Ces travailleuses invisibles sont souvent cantonnées aux zones les plus dangereuses : les anciennes mines abandonnées ou les fosses instables que les hommes jugent trop risquées. Ces lieux, considérés comme résiduels, deviennent leurs lieux de travail par défaut, transformant chaque jour en une partie de roulette russe.

Santé et sécurité : les deux faces d’une même urgence

Le danger ne se limite pas aux effondrements. Les femmes maliennes manipulent quotidiennement du mercure et d’autres substances toxiques sans équipement de protection. Les maladies pulmonaires, les intoxications et les violences basées sur le genre s’ajoutent à la liste des risques qu’elles affrontent. Leur vulnérabilité sociale les expose aussi aux abus et à l’exploitation sur les sites miniers.

L’accident de Kéniéty, où six femmes dont deux épouses ont péri sous les décombres, résume l’absurdité de leur situation.
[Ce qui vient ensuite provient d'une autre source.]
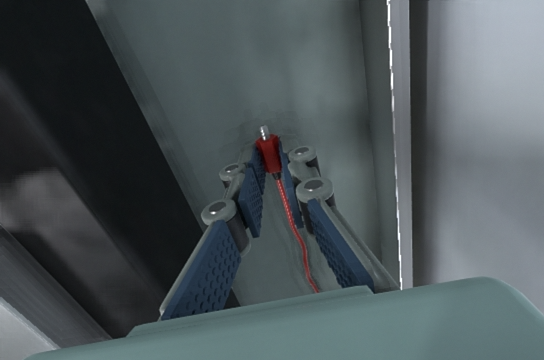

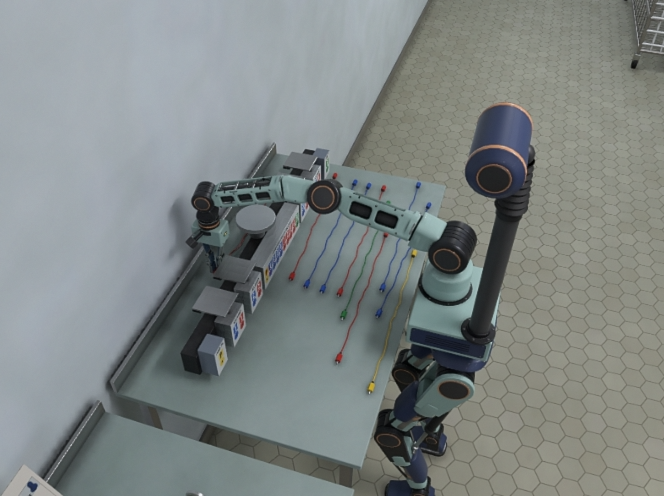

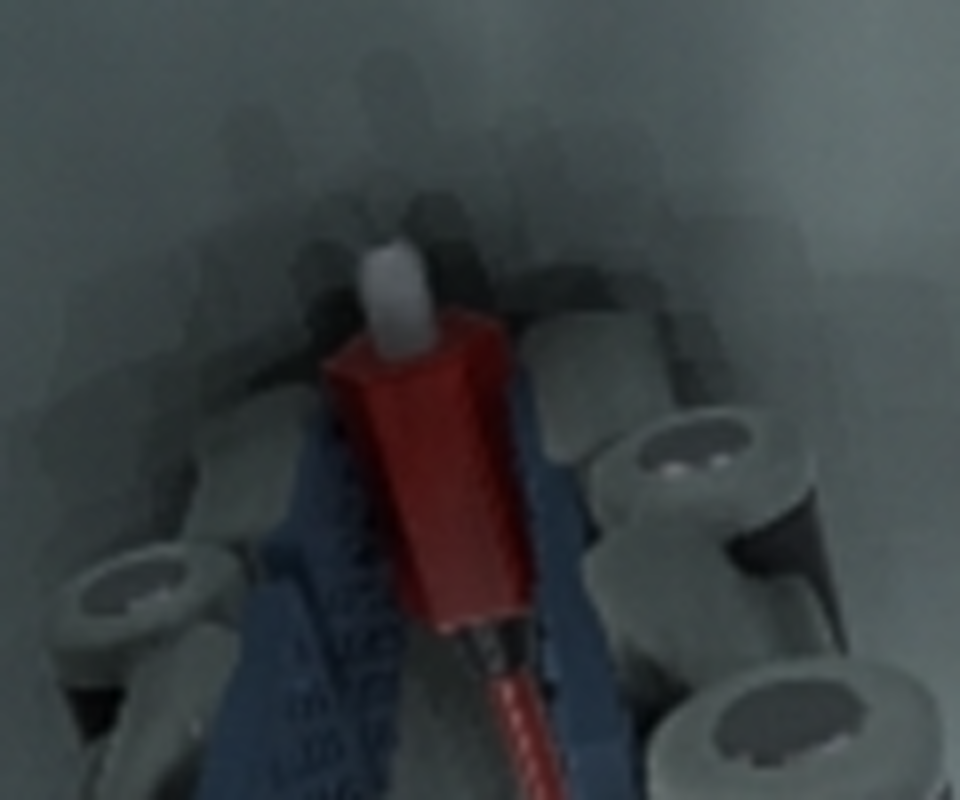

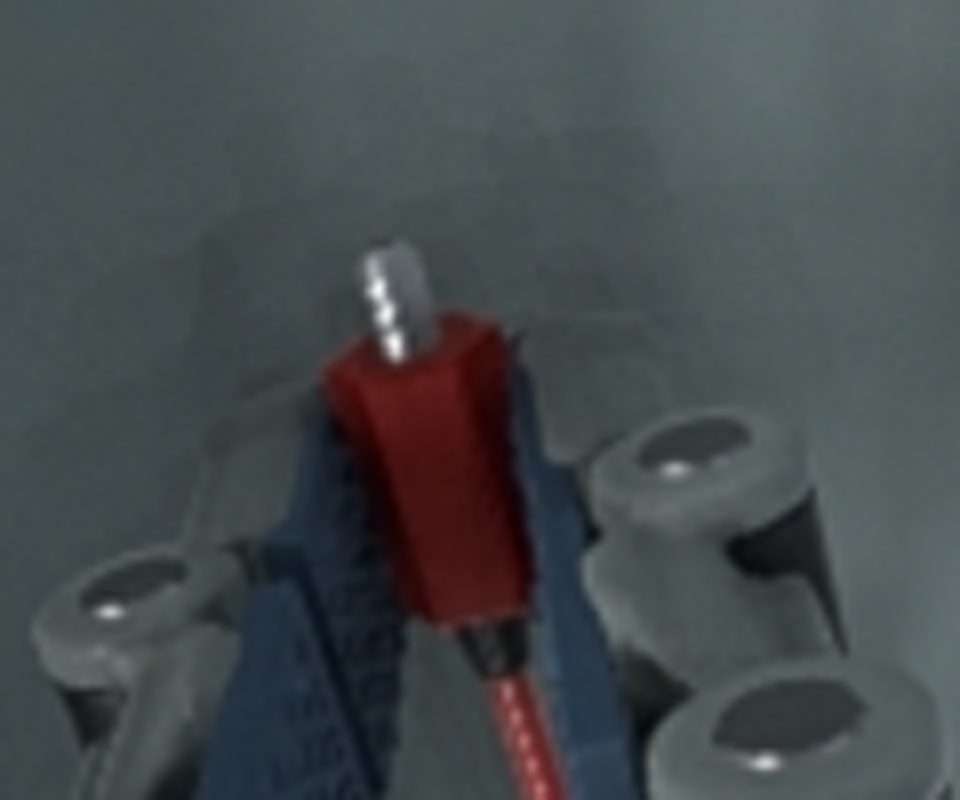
En grattant les parois d’une mine chinoise abandonnée pour quelques pépites, elles ont été happées par un effondrement soudain. Malgré l’intervention des secours, le bilan humain est lourd.

Réhabiliter les sites ou trouver des alternatives ?

Pour les habitants de Dialafara, la question de la gestion post-exploitation minière est cruciale. Les sociétés minières quittent souvent la région en laissant des cavités béantes, attirant les populations les plus pauvres vers un danger mortel. Le remblayage systématique des sites est aujourd’hui une priorité pour éviter de nouveaux drames.

Au-delà de la sécurisation des infrastructures, l’autonomisation économique des femmes reste un défi majeur. Les autorités de la transition militaire, via les services sociaux, doivent développer des programmes pour les orienter vers des activités génératrices de revenus durables. Sans solutions concrètes, la pauvreté continuera de pousser ces femmes vers les abîmes des mines artisanales.